すっかり忘れつつあるが、一応、俺も森の開拓を命じられてやってきた開拓者だ。
なのでこのイスヴァールの街は、形式的には王国領ということになる。
もし存在を国に報告すれば、納税などいろいろとややこしい話になるのは目に見えている。

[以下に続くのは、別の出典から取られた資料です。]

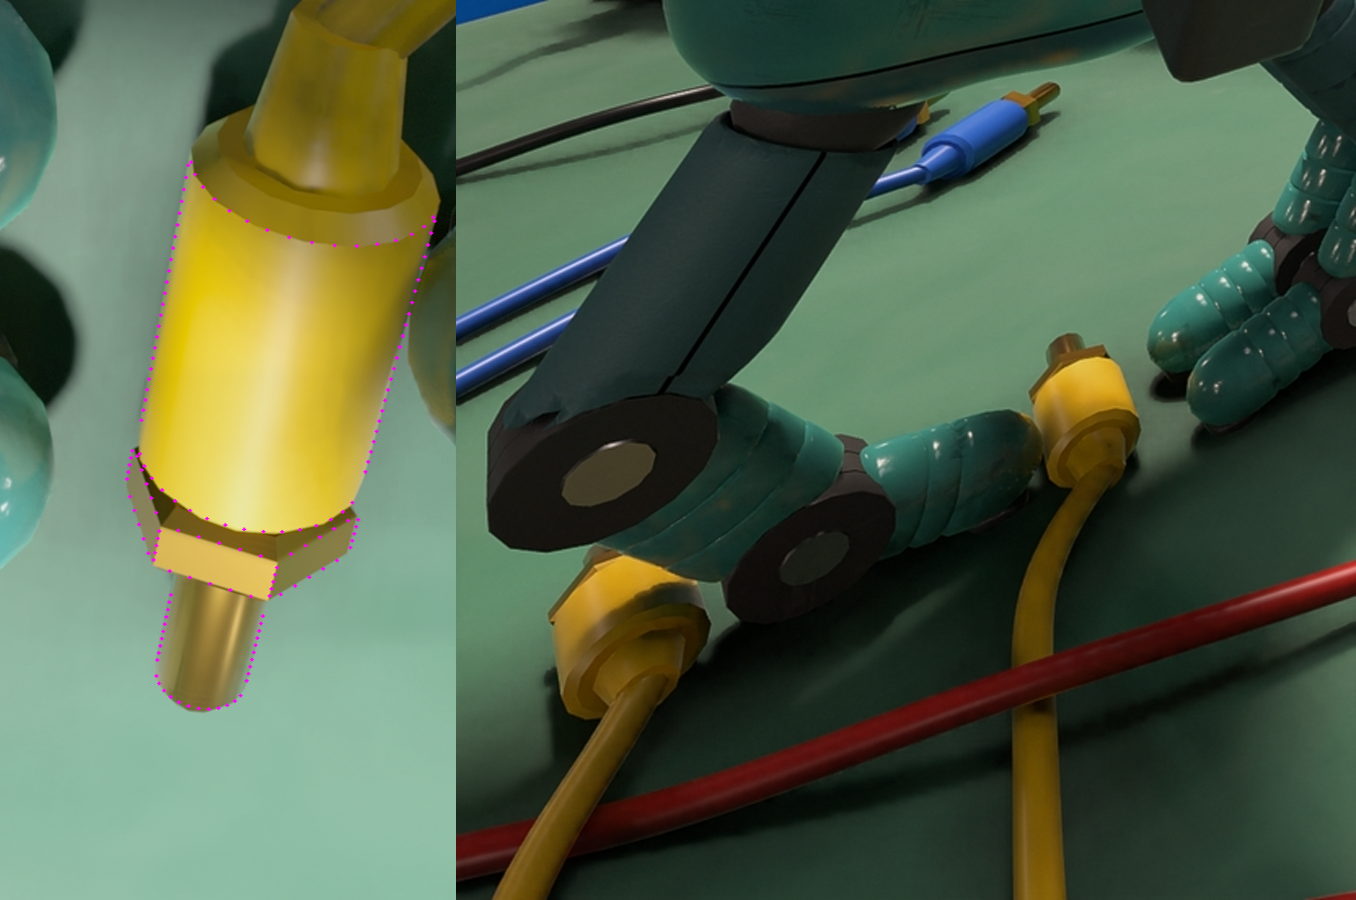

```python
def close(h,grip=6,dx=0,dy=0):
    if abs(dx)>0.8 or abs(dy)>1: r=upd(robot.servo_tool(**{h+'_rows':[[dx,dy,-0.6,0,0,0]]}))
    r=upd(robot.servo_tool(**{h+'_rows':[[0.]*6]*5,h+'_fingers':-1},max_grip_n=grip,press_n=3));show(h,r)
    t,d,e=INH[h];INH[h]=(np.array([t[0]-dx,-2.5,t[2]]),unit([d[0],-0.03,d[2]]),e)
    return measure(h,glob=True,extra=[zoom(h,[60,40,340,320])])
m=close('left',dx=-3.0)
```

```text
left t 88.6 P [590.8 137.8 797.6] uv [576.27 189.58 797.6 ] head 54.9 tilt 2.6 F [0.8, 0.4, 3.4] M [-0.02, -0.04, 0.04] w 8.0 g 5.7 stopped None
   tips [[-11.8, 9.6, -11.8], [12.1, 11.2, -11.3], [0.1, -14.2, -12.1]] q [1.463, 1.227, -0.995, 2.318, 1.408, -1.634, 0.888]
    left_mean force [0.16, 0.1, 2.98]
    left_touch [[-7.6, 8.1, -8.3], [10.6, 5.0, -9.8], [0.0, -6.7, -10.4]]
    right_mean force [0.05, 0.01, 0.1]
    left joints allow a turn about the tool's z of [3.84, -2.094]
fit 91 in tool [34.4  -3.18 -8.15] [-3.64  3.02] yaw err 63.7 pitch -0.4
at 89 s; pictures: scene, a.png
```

ましてこの街には、世界でも珍しいダンジョンがあるのだ。
最悪、俺から街を取り上げて王家の直轄領にするなどと言われかねない。
王家が関与してこなくても、父上が動く可能性もある。
「それについてですが、賢者様が来られたのが少しまずいかもしれません」
「話題になってるってこと?」
「ええ。それにヴィーゼル様も、大森林で何が起きているのか実態を探ってくることでしょう」
「うーん……。面倒なことになってきてるな」
さて、どうしたものかな……。
これ以上、森の外から人を呼ばなくても森の中の魔導王国などから来てもらうという手もあるにはある。
ただ、ダンジョンを成長させるために人の出入りはたくさん必要なんだよな。
ううーん、ここは全く悩みどころだ。
「どうしたの? なんか浮かない顔してるけど」
こうしていると、エリスさんが心配そうな顔で話しかけてきた。
ここはひとつ、賢者様の知恵に頼ってみるか。
俺はエリス様に、街のおかれている事情をおおよそ説明した。
すると――。
「そんなの簡単よ。伯爵家や国が干渉してくるなら、独立しちゃえばいい」
実にあっさりとした口調でそう告げるのだった。